Ils ont un rôle d'information du public et d'aide à la découverte de la nature.

Ils ont aussi un rôle de répression et peuvent verbaliser toute personne qui commet une infraction.

Attention, danger


Bien cueillir, c'est aussi bien connaître ce que l'on prélève : on évitera ainsi les intoxications, qui peuvent être mortelles. Dans tous les cas, la prudence impose de ne cueillir que les champignons ou les fruits connus. Les jeunes enfants doivent être surveillés attentivement et ne rien porter à leur bouche.

En cas d'ingestion de plantes ou de champignons toxiques, contacter le centre antipoison régional, le Samu ou gagner l'hôpital le plus proche.
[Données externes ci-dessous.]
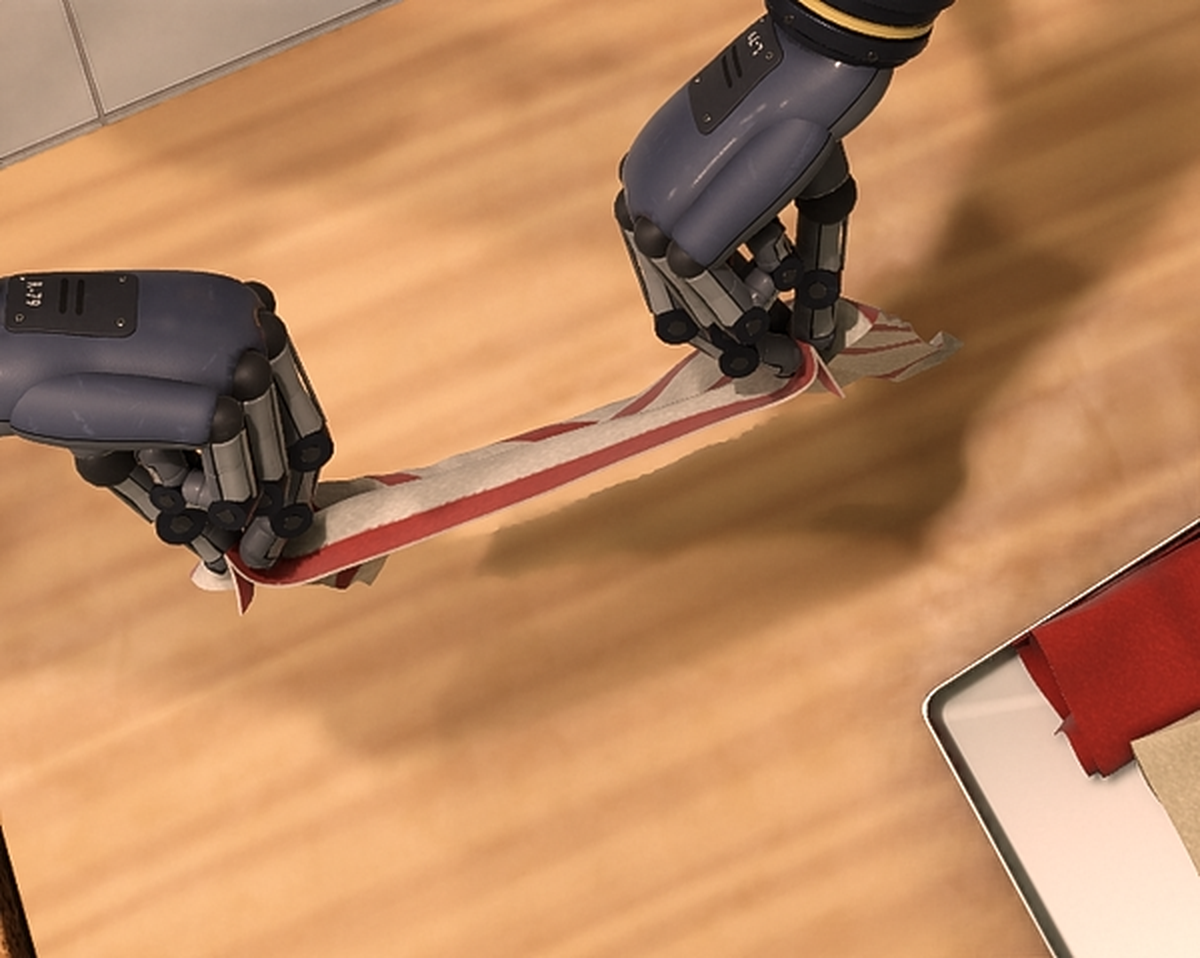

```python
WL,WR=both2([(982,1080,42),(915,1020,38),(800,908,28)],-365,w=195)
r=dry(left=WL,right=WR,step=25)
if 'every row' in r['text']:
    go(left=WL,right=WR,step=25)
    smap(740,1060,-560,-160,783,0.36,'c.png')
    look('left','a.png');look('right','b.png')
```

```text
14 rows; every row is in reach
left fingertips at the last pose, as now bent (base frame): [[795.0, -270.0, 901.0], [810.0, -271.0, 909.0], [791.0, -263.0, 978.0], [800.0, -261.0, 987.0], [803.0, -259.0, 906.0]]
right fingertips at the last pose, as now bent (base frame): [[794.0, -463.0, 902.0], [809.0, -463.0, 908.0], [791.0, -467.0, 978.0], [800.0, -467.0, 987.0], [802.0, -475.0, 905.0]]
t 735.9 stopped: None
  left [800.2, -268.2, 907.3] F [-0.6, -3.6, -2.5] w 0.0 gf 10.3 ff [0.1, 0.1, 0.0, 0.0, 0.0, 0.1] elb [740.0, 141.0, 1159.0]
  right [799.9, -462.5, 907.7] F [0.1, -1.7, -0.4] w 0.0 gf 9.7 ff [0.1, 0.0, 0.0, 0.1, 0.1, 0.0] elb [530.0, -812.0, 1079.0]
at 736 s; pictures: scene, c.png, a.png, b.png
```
Des maladies parasitaires, parfois graves, et souvent insidieuses, car leur période d'incubation est longue, peuvent aussi être transmises en mangeant des baies sauvages. La plus connue est l'échinococcose alvéolaire dont les œufs sont déposés sur les végétaux par les renards infectés. La maladie est répertoriée sur toute la France mais les zones d'endémie se concentrent dans le Massif Central, la Franche-Comté, la Lorraine et les Alpes. La seule prévention efficace consiste à faire cuire les fruits qui pourraient être contaminés, car ni le lavage ni la congélation ne suffisent à éliminer le parasite.